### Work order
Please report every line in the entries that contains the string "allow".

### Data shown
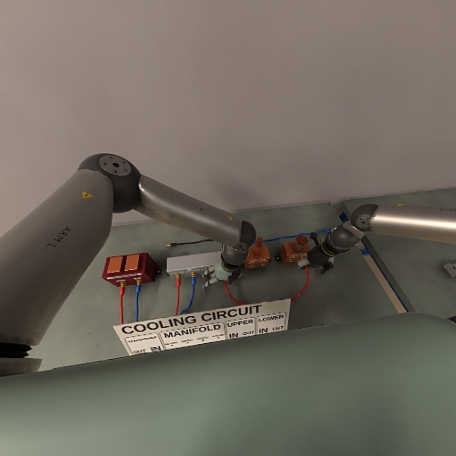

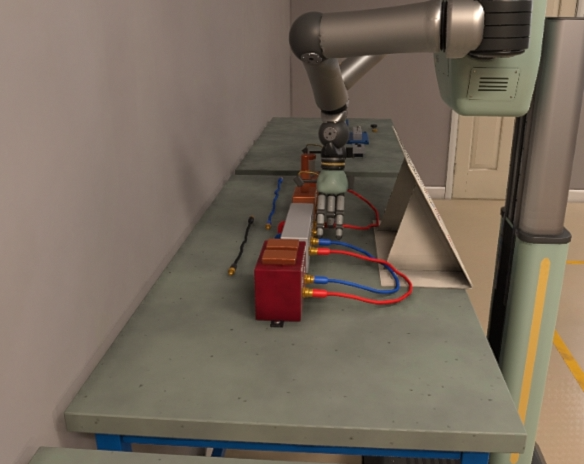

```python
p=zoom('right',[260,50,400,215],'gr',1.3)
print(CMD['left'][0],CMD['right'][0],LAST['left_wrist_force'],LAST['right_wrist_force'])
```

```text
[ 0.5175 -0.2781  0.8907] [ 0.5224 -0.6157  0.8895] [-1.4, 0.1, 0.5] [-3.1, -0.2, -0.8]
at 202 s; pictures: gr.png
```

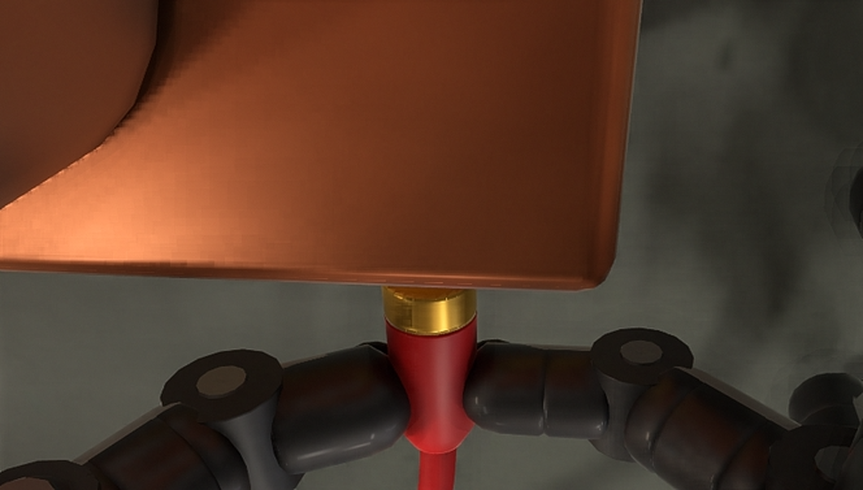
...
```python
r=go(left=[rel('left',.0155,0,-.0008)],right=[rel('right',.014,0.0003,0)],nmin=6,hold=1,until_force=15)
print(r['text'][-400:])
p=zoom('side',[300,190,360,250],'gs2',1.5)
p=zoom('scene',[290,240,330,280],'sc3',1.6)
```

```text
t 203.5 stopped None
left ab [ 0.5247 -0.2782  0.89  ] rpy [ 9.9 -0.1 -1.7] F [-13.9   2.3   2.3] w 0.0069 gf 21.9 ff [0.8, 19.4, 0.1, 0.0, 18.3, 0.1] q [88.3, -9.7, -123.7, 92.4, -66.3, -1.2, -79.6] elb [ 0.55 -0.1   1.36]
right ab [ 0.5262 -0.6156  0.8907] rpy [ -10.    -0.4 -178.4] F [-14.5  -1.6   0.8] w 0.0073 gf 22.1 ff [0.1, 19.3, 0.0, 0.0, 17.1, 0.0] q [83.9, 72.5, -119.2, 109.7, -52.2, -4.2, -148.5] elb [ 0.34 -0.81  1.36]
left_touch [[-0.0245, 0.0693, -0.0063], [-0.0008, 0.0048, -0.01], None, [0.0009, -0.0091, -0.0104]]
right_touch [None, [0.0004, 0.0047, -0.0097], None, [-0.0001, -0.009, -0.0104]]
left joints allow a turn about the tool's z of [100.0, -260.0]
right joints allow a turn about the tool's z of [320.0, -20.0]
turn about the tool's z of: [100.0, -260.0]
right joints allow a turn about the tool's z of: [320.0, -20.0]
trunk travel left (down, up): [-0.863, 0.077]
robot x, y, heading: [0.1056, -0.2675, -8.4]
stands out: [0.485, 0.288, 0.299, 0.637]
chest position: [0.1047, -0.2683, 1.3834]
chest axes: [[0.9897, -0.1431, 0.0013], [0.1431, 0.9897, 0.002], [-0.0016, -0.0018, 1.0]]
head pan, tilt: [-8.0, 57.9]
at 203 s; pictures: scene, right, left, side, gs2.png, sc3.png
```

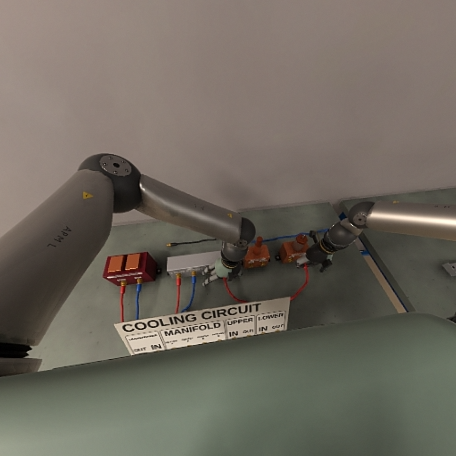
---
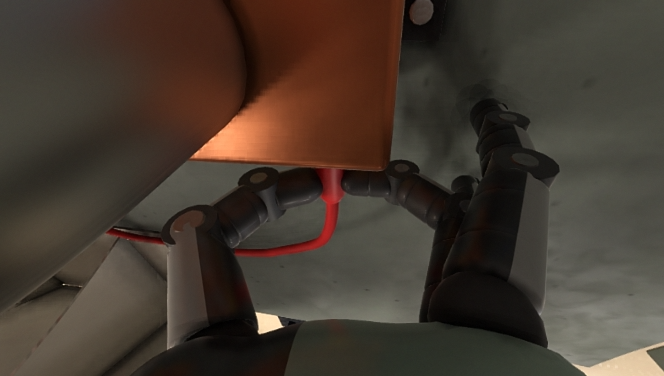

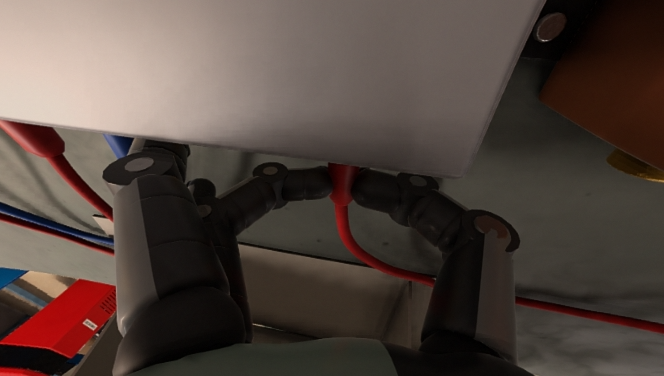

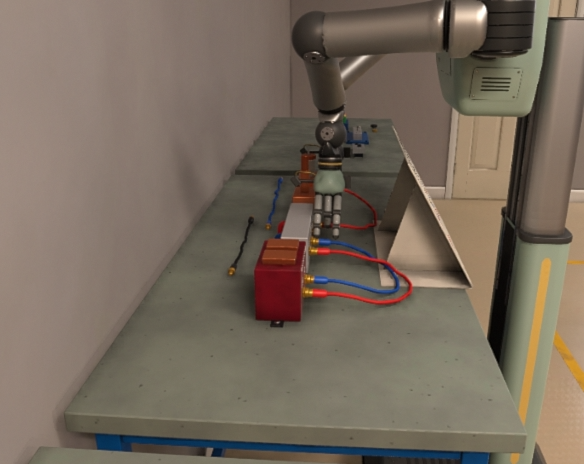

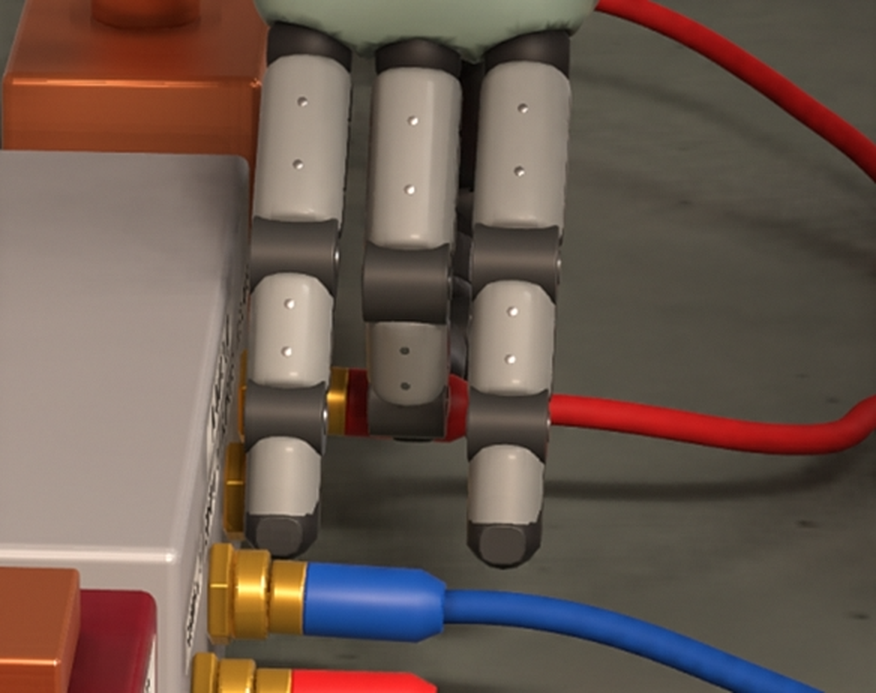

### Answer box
left joints allow a turn about the tool's z of [100.0, -260.0]
right joints allow a turn about the tool's z of [320.0, -20.0]
right joints allow a turn about the tool's z of: [320.0, -20.0]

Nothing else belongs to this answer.